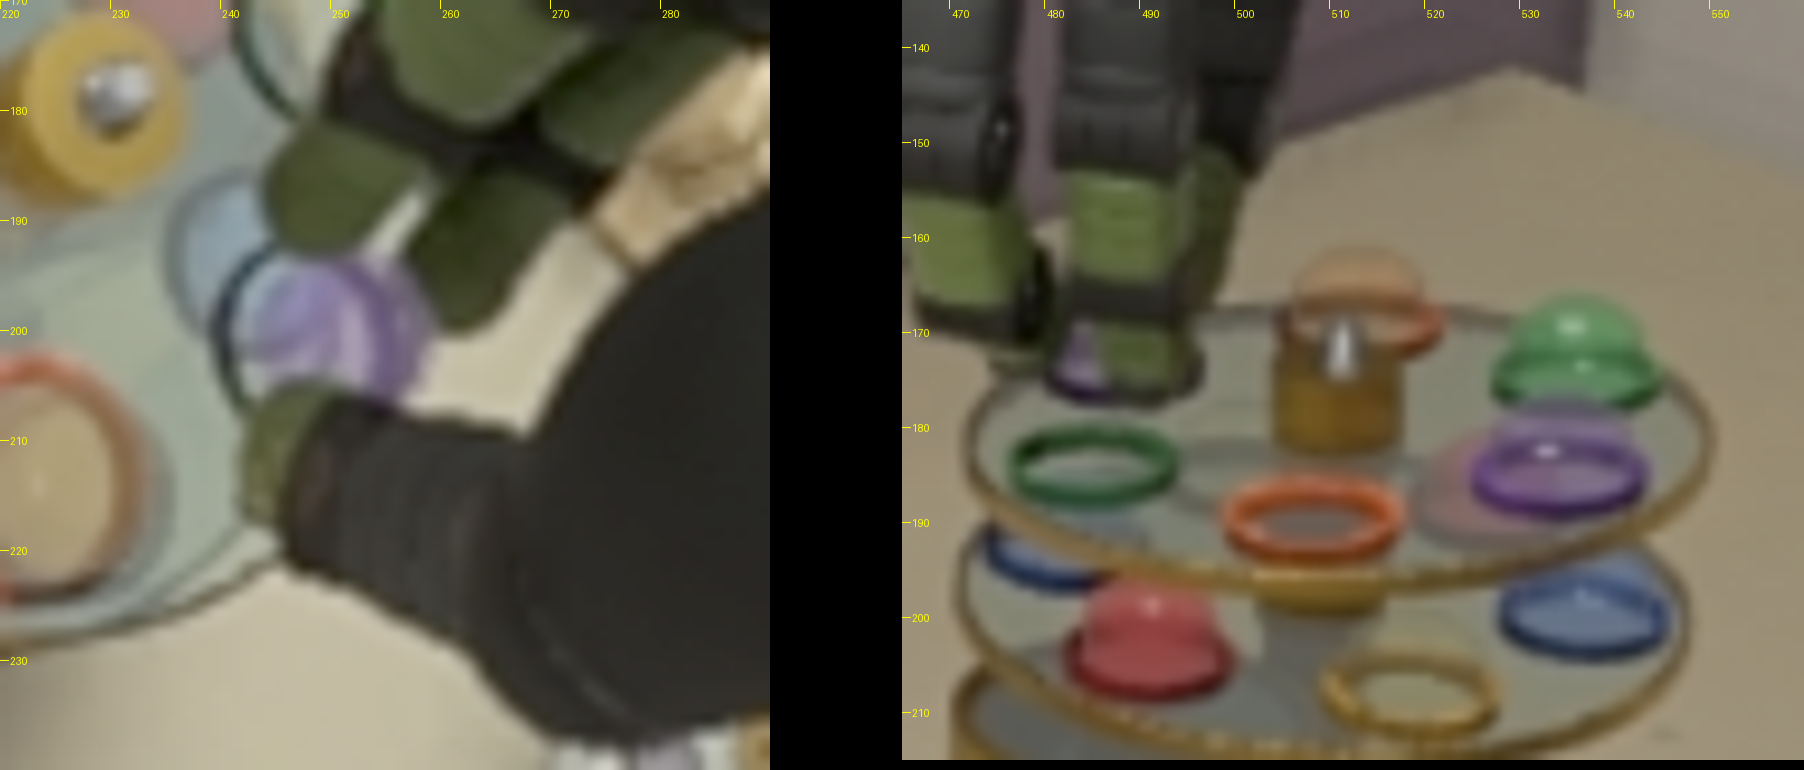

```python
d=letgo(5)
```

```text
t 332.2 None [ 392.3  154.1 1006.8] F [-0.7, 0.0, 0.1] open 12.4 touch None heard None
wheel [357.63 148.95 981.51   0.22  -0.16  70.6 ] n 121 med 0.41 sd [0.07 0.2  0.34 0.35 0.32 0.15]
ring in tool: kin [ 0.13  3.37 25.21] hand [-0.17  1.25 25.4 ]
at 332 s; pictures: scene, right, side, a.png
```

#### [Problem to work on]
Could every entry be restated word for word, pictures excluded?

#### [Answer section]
```python
d=letgo(5)
```

```text
t 332.2 None [ 392.3  154.1 1006.8] F [-0.7, 0.0, 0.1] open 12.4 touch None heard None
wheel [357.63 148.95 981.51   0.22  -0.16  70.6 ] n 121 med 0.41 sd [0.07 0.2  0.34 0.35 0.32 0.15]
ring in tool: kin [ 0.13  3.37 25.21] hand [-0.17  1.25 25.4 ]
at 332 s; pictures: scene, right, side, a.png
```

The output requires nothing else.